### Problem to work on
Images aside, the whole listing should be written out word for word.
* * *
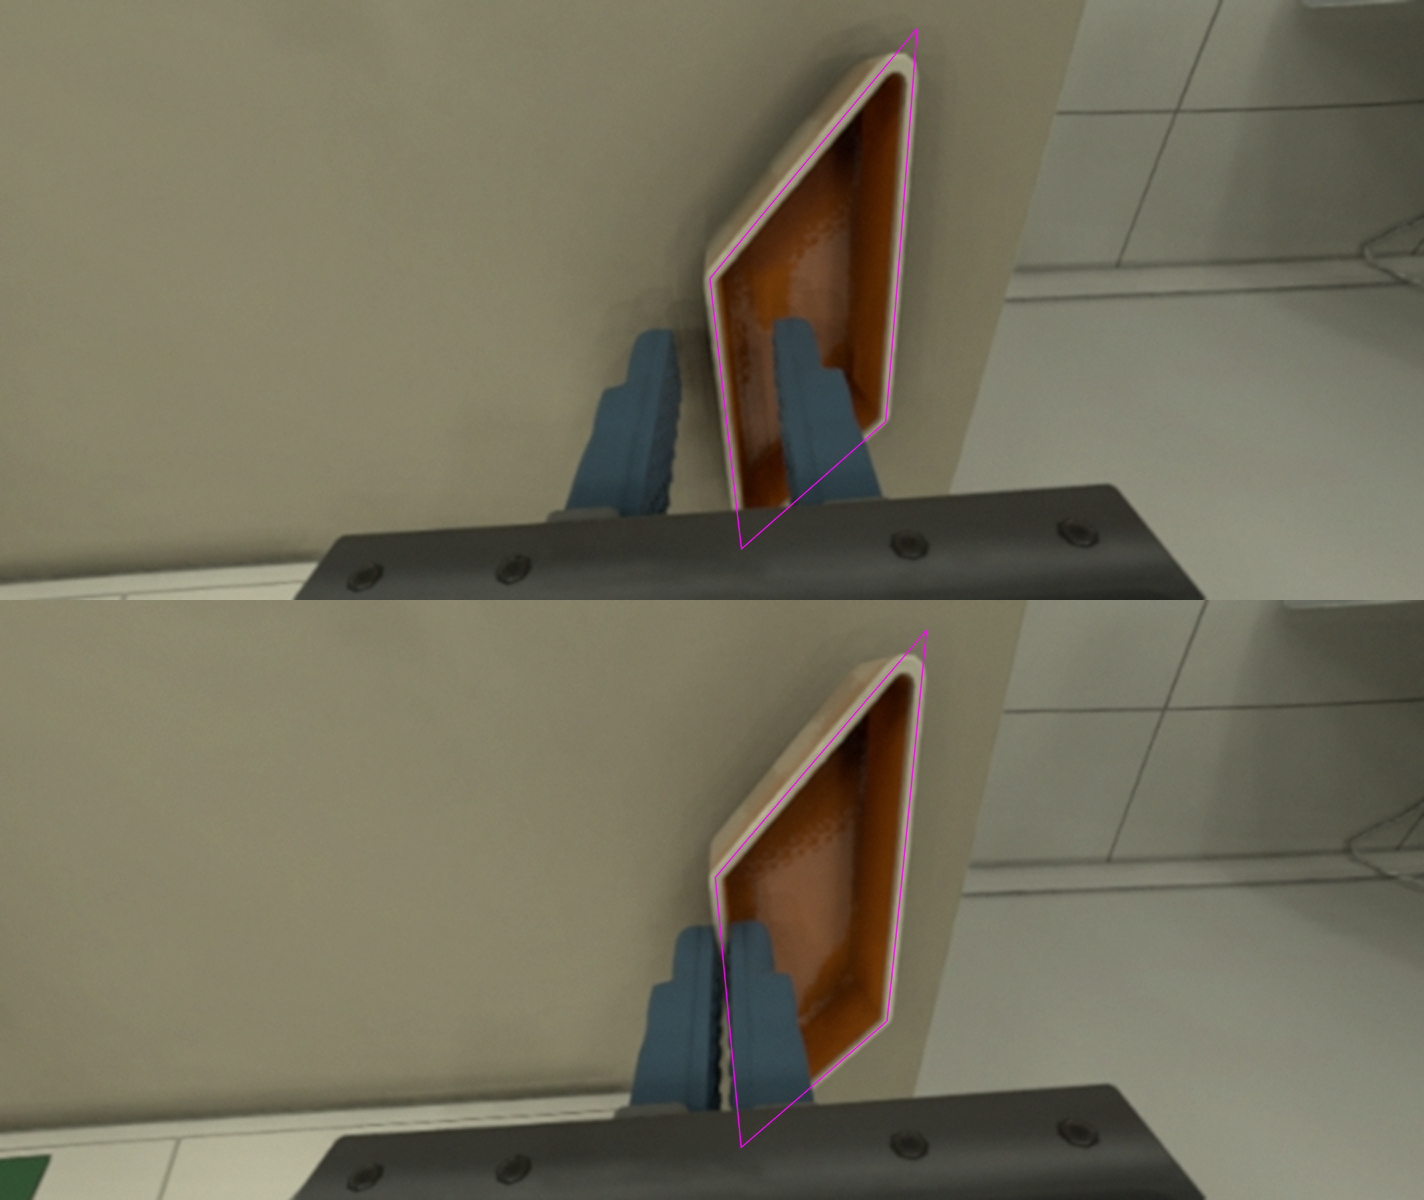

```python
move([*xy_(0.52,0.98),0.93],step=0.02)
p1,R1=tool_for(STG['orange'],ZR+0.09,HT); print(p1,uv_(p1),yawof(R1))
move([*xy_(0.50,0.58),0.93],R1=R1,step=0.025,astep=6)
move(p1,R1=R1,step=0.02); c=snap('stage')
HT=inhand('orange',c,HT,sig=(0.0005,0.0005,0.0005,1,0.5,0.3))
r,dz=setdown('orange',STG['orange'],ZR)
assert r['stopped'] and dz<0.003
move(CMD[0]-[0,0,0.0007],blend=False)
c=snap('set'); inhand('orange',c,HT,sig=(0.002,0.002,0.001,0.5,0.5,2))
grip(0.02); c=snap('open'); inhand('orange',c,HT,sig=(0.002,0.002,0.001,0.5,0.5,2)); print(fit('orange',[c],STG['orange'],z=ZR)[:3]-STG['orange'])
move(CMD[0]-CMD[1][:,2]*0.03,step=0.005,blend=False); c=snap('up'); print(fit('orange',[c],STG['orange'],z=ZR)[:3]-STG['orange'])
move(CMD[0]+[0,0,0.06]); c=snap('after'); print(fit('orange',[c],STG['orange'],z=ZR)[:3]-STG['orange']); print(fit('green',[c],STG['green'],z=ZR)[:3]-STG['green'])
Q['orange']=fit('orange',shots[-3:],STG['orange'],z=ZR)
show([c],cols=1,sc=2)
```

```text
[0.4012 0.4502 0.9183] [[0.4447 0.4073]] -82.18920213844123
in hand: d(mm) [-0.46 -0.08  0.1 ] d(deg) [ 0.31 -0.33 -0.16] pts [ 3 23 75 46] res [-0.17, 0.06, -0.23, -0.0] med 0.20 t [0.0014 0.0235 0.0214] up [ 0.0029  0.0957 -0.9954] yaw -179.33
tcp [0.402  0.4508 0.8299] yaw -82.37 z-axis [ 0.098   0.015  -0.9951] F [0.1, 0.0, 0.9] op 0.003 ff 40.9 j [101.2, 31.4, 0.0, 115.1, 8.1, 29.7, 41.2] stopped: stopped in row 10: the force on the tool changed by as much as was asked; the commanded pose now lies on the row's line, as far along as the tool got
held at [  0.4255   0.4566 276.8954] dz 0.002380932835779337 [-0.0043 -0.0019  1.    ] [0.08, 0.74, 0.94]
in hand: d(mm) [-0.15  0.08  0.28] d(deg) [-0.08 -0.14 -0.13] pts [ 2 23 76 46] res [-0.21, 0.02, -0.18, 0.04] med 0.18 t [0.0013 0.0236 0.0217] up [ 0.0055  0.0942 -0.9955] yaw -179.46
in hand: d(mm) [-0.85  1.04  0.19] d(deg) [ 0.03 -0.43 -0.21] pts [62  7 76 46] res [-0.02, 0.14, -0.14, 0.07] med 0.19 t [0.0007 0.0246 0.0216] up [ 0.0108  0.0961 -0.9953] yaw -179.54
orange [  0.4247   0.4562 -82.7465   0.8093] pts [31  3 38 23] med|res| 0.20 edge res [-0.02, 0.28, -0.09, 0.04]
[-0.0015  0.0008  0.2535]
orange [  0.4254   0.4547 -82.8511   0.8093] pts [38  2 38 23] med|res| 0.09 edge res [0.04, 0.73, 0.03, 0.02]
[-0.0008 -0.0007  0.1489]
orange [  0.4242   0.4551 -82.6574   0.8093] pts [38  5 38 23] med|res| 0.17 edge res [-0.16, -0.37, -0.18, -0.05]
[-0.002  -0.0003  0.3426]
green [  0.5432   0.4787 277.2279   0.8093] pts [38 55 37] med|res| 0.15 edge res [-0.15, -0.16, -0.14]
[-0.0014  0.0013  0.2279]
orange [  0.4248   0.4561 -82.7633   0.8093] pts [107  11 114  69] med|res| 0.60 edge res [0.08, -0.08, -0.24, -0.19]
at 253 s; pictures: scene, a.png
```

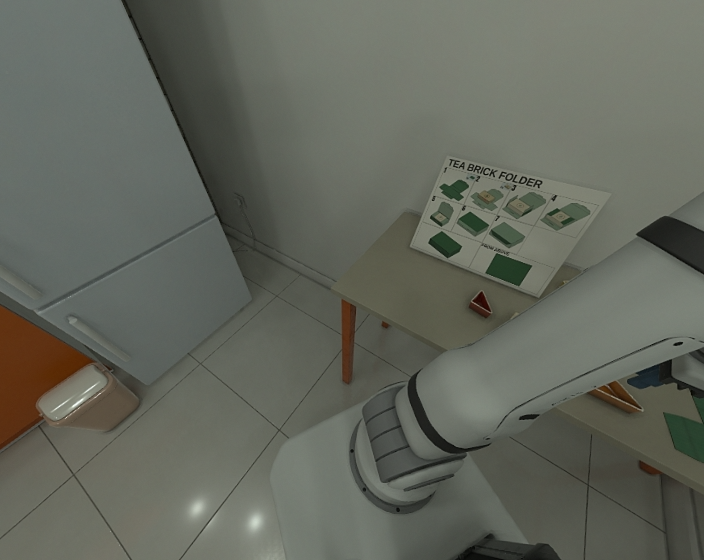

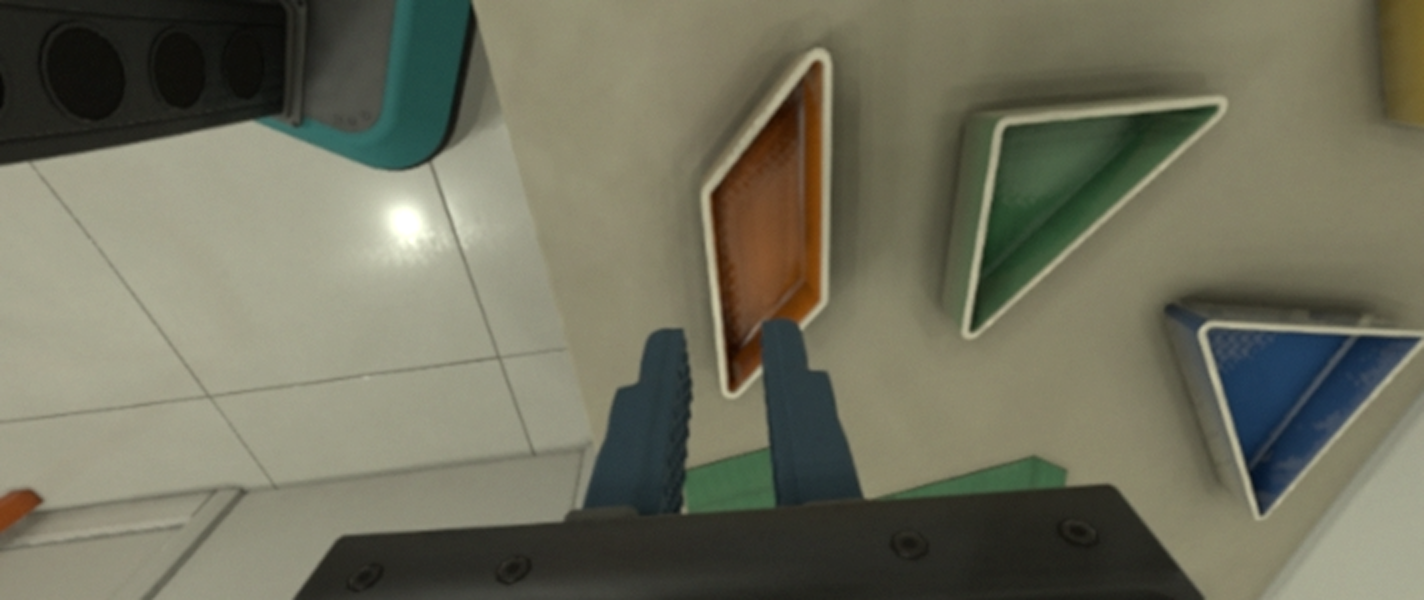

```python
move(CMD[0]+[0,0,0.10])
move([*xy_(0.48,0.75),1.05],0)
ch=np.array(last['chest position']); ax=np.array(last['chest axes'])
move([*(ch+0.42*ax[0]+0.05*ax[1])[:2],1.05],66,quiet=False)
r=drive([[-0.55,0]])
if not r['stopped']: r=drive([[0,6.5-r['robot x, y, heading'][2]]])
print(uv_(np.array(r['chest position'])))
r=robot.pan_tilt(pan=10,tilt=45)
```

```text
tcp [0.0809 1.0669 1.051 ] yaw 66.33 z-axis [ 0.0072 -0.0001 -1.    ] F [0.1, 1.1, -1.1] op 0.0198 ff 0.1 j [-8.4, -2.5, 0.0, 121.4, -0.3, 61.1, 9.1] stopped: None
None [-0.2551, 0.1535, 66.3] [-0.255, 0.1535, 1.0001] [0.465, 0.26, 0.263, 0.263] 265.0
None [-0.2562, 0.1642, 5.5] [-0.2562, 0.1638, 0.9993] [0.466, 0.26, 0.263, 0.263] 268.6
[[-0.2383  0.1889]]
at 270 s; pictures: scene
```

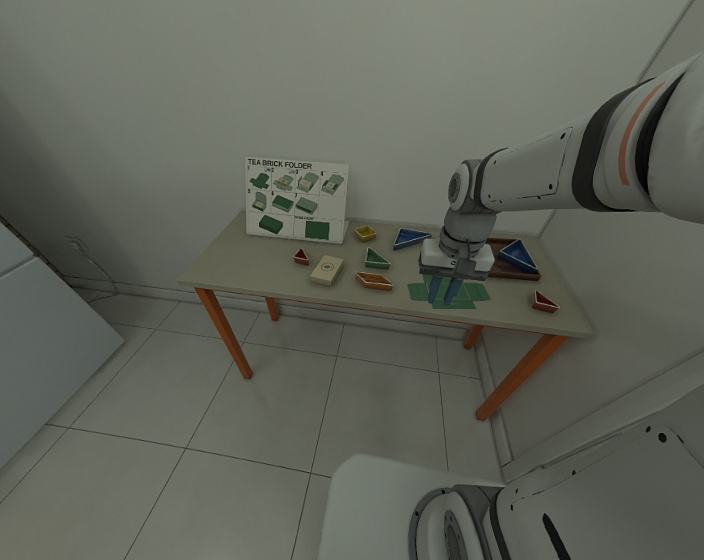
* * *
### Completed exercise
```python
move([*xy_(0.52,0.98),0.93],step=0.02)
p1,R1=tool_for(STG['orange'],ZR+0.09,HT); print(p1,uv_(p1),yawof(R1))
move([*xy_(0.50,0.58),0.93],R1=R1,step=0.025,astep=6)
move(p1,R1=R1,step=0.02); c=snap('stage')
HT=inhand('orange',c,HT,sig=(0.0005,0.0005,0.0005,1,0.5,0.3))
r,dz=setdown('orange',STG['orange'],ZR)
assert r['stopped'] and dz<0.003
move(CMD[0]-[0,0,0.0007],blend=False)
c=snap('set'); inhand('orange',c,HT,sig=(0.002,0.002,0.001,0.5,0.5,2))
grip(0.02); c=snap('open'); inhand('orange',c,HT,sig=(0.002,0.002,0.001,0.5,0.5,2)); print(fit('orange',[c],STG['orange'],z=ZR)[:3]-STG['orange'])
move(CMD[0]-CMD[1][:,2]*0.03,step=0.005,blend=False); c=snap('up'); print(fit('orange',[c],STG['orange'],z=ZR)[:3]-STG['orange'])
move(CMD[0]+[0,0,0.06]); c=snap('after'); print(fit('orange',[c],STG['orange'],z=ZR)[:3]-STG['orange']); print(fit('green',[c],STG['green'],z=ZR)[:3]-STG['green'])
Q['orange']=fit('orange',shots[-3:],STG['orange'],z=ZR)
show([c],cols=1,sc=2)
```

```text
[0.4012 0.4502 0.9183] [[0.4447 0.4073]] -82.18920213844123
in hand: d(mm) [-0.46 -0.08  0.1 ] d(deg) [ 0.31 -0.33 -0.16] pts [ 3 23 75 46] res [-0.17, 0.06, -0.23, -0.0] med 0.20 t [0.0014 0.0235 0.0214] up [ 0.0029  0.0957 -0.9954] yaw -179.33
tcp [0.402  0.4508 0.8299] yaw -82.37 z-axis [ 0.098   0.015  -0.9951] F [0.1, 0.0, 0.9] op 0.003 ff 40.9 j [101.2, 31.4, 0.0, 115.1, 8.1, 29.7, 41.2] stopped: stopped in row 10: the force on the tool changed by as much as was asked; the commanded pose now lies on the row's line, as far along as the tool got
held at [  0.4255   0.4566 276.8954] dz 0.002380932835779337 [-0.0043 -0.0019  1.    ] [0.08, 0.74, 0.94]
in hand: d(mm) [-0.15  0.08  0.28] d(deg) [-0.08 -0.14 -0.13] pts [ 2 23 76 46] res [-0.21, 0.02, -0.18, 0.04] med 0.18 t [0.0013 0.0236 0.0217] up [ 0.0055  0.0942 -0.9955] yaw -179.46
in hand: d(mm) [-0.85  1.04  0.19] d(deg) [ 0.03 -0.43 -0.21] pts [62  7 76 46] res [-0.02, 0.14, -0.14, 0.07] med 0.19 t [0.0007 0.0246 0.0216] up [ 0.0108  0.0961 -0.9953] yaw -179.54
orange [  0.4247   0.4562 -82.7465   0.8093] pts [31  3 38 23] med|res| 0.20 edge res [-0.02, 0.28, -0.09, 0.04]
[-0.0015  0.0008  0.2535]
orange [  0.4254   0.4547 -82.8511   0.8093] pts [38  2 38 23] med|res| 0.09 edge res [0.04, 0.73, 0.03, 0.02]
[-0.0008 -0.0007  0.1489]
orange [  0.4242   0.4551 -82.6574   0.8093] pts [38  5 38 23] med|res| 0.17 edge res [-0.16, -0.37, -0.18, -0.05]
[-0.002  -0.0003  0.3426]
green [  0.5432   0.4787 277.2279   0.8093] pts [38 55 37] med|res| 0.15 edge res [-0.15, -0.16, -0.14]
[-0.0014  0.0013  0.2279]
orange [  0.4248   0.4561 -82.7633   0.8093] pts [107  11 114  69] med|res| 0.60 edge res [0.08, -0.08, -0.24, -0.19]
at 253 s; pictures: scene, a.png
```



```python
move(CMD[0]+[0,0,0.10])
move([*xy_(0.48,0.75),1.05],0)
ch=np.array(last['chest position']); ax=np.array(last['chest axes'])
move([*(ch+0.42*ax[0]+0.05*ax[1])[:2],1.05],66,quiet=False)
r=drive([[-0.55,0]])
if not r['stopped']: r=drive([[0,6.5-r['robot x, y, heading'][2]]])
print(uv_(np.array(r['chest position'])))
r=robot.pan_tilt(pan=10,tilt=45)
```

```text
tcp [0.0809 1.0669 1.051 ] yaw 66.33 z-axis [ 0.0072 -0.0001 -1.    ] F [0.1, 1.1, -1.1] op 0.0198 ff 0.1 j [-8.4, -2.5, 0.0, 121.4, -0.3, 61.1, 9.1] stopped: None
None [-0.2551, 0.1535, 66.3] [-0.255, 0.1535, 1.0001] [0.465, 0.26, 0.263, 0.263] 265.0
None [-0.2562, 0.1642, 5.5] [-0.2562, 0.1638, 0.9993] [0.466, 0.26, 0.263, 0.263] 268.6
[[-0.2383  0.1889]]
at 270 s; pictures: scene
```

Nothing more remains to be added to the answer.